Data driven weather forecasts trained and initialised directly from observations
- URL: http://arxiv.org/abs/2407.15586v1
- Date: Mon, 22 Jul 2024 12:23:26 GMT
- Title: Data driven weather forecasts trained and initialised directly from observations
- Authors: Anthony McNally, Christian Lessig, Peter Lean, Eulalie Boucher, Mihai Alexe, Ewan Pinnington, Matthew Chantry, Simon Lang, Chris Burrows, Marcin Chrust, Florian Pinault, Ethel Villeneuve, Niels Bormann, Sean Healy,
- Abstract summary: Skilful Machine Learned weather forecasts have challenged our approach to numerical weather prediction.
Data-driven systems have been trained to forecast future weather by learning from long historical records of past weather.

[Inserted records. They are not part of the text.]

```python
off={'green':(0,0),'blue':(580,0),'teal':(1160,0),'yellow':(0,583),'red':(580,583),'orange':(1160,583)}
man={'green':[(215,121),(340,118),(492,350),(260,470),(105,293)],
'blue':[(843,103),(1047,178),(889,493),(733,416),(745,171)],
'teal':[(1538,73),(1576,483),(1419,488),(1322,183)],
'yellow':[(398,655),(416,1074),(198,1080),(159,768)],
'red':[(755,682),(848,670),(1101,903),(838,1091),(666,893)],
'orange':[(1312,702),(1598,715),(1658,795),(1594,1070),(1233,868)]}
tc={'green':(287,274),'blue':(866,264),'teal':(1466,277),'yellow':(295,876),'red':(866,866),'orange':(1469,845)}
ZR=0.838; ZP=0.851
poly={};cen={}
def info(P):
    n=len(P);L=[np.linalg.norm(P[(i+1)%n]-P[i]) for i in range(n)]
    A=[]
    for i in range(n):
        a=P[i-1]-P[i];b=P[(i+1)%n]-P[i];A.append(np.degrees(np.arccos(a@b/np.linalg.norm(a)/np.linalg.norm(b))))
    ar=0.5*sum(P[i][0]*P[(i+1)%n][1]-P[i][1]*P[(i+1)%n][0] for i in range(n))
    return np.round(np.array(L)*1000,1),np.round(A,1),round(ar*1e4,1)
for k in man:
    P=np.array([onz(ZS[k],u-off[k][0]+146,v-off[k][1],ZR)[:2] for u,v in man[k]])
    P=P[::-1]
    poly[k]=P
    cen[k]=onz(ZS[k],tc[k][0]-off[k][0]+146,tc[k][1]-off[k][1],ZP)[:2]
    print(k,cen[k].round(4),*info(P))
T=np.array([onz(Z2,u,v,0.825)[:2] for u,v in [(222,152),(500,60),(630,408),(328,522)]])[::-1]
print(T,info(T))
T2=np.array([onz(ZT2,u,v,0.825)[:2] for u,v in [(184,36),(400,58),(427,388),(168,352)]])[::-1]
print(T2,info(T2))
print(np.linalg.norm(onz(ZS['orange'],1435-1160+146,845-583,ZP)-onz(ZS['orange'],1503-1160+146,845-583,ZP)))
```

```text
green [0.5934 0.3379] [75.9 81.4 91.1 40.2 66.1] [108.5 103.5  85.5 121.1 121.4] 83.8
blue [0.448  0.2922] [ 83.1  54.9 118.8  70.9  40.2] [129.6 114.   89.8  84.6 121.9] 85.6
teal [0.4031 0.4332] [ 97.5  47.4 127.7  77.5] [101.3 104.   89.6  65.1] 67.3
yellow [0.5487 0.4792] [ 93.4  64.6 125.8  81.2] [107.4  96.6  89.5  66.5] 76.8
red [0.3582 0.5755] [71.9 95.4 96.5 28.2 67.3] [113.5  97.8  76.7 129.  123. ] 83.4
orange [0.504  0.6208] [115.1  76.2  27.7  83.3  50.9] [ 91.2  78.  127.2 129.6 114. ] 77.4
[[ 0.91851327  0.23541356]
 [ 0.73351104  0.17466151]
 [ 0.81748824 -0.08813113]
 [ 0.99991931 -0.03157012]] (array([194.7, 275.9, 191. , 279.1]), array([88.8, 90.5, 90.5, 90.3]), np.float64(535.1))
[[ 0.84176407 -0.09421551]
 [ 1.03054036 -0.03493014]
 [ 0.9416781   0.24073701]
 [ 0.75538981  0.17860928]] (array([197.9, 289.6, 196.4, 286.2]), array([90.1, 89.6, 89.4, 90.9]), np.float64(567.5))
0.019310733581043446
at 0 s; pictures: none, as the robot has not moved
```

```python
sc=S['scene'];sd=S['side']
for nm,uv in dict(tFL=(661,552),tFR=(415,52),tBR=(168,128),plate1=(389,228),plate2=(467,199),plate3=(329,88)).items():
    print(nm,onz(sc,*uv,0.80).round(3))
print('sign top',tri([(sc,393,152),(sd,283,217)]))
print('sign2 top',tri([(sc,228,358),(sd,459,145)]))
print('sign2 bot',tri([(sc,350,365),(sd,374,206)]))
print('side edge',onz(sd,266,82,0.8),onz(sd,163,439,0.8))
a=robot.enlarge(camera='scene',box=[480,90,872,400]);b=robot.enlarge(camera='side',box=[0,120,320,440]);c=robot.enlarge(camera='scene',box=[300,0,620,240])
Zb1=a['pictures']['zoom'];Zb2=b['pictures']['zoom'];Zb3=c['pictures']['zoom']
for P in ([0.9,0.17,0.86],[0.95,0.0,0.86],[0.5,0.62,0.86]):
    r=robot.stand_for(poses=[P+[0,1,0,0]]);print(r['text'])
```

We propose a new approach, training a neural network to predict future weather purely from historical observations.
- Score: 1.44556167750856
- License: http://creativecommons.org/licenses/by/4.0/
- Abstract: Skilful Machine Learned weather forecasts have challenged our approach to numerical weather prediction, demonstrating competitive performance compared to traditional physics-based approaches. Data-driven systems have been trained to forecast future weather by learning from long historical records of past weather such as the ECMWF ERA5. These datasets have been made freely available to the wider research community, including the commercial sector, which has been a major factor in the rapid rise of ML forecast systems and the levels of accuracy they have achieved. However, historical reanalyses used for training and real-time analyses used for initial conditions are produced by data assimilation, an optimal blending of observations with a physics-based forecast model. As such, many ML forecast systems have an implicit and unquantified dependence on the physics-based models they seek to challenge. Here we propose a new approach, training a neural network to predict future weather purely from historical observations with no dependence on reanalyses. We use raw observations to initialise a model of the atmosphere (in observation space) learned directly from the observations themselves. Forecasts of crucial weather parameters (such as surface temperature and wind) are obtained by predicting weather parameter observations (e.g. SYNOP surface data) at future times and arbitrary locations. We present preliminary results on forecasting observations 12-hours into the future. These already demonstrate successful learning of time evolutions of the physical processes captured in real observations. We argue that this new approach, by staying purely in observation space, avoids many of the challenges of traditional data assimilation, can exploit a wider range of observations and is readily expanded to simultaneous forecasting of the full Earth system (atmosphere, land, ocean and composition).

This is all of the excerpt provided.